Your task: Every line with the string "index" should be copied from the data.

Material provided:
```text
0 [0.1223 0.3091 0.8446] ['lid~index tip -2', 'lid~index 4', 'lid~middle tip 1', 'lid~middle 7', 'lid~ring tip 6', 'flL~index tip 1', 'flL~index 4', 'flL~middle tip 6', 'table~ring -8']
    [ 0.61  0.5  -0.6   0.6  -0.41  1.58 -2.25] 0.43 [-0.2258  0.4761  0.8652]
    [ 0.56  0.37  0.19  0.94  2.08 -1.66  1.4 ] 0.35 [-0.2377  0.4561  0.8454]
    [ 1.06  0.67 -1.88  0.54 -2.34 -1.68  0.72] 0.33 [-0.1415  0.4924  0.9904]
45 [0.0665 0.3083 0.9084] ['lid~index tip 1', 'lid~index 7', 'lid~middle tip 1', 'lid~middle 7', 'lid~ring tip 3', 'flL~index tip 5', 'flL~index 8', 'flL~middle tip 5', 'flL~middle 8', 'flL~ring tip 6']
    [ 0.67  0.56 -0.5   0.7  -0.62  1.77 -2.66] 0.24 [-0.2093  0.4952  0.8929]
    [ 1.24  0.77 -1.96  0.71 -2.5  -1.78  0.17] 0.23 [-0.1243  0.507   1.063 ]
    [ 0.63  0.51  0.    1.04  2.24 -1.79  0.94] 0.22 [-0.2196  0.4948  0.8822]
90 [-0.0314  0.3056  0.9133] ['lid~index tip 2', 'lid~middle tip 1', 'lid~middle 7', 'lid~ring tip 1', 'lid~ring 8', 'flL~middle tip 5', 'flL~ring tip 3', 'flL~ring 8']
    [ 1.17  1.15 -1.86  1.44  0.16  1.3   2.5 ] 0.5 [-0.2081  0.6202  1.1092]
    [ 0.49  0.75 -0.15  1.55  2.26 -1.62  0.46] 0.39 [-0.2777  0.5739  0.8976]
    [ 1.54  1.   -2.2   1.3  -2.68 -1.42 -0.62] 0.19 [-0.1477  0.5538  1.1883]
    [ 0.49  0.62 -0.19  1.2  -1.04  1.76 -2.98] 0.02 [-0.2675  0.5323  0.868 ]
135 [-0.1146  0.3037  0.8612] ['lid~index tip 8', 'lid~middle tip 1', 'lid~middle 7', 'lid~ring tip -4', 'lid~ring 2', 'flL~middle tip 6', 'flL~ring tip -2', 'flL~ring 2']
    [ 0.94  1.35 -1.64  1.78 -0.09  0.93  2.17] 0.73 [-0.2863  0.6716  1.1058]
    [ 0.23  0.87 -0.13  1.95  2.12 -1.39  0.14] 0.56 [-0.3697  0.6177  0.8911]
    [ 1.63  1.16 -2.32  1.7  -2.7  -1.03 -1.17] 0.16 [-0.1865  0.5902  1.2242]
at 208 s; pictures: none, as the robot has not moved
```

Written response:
0 [0.1223 0.3091 0.8446] ['lid~index tip -2', 'lid~index 4', 'lid~middle tip 1', 'lid~middle 7', 'lid~ring tip 6', 'flL~index tip 1', 'flL~index 4', 'flL~middle tip 6', 'table~ring -8']
45 [0.0665 0.3083 0.9084] ['lid~index tip 1', 'lid~index 7', 'lid~middle tip 1', 'lid~middle 7', 'lid~ring tip 3', 'flL~index tip 5', 'flL~index 8', 'flL~middle tip 5', 'flL~middle 8', 'flL~ring tip 6']
90 [-0.0314  0.3056  0.9133] ['lid~index tip 2', 'lid~middle tip 1', 'lid~middle 7', 'lid~ring tip 1', 'lid~ring 8', 'flL~middle tip 5', 'flL~ring tip 3', 'flL~ring 8']
135 [-0.1146  0.3037  0.8612] ['lid~index tip 8', 'lid~middle tip 1', 'lid~middle 7', 'lid~ring tip -4', 'lid~ring 2', 'flL~middle tip 6', 'flL~ring tip -2', 'flL~ring 2']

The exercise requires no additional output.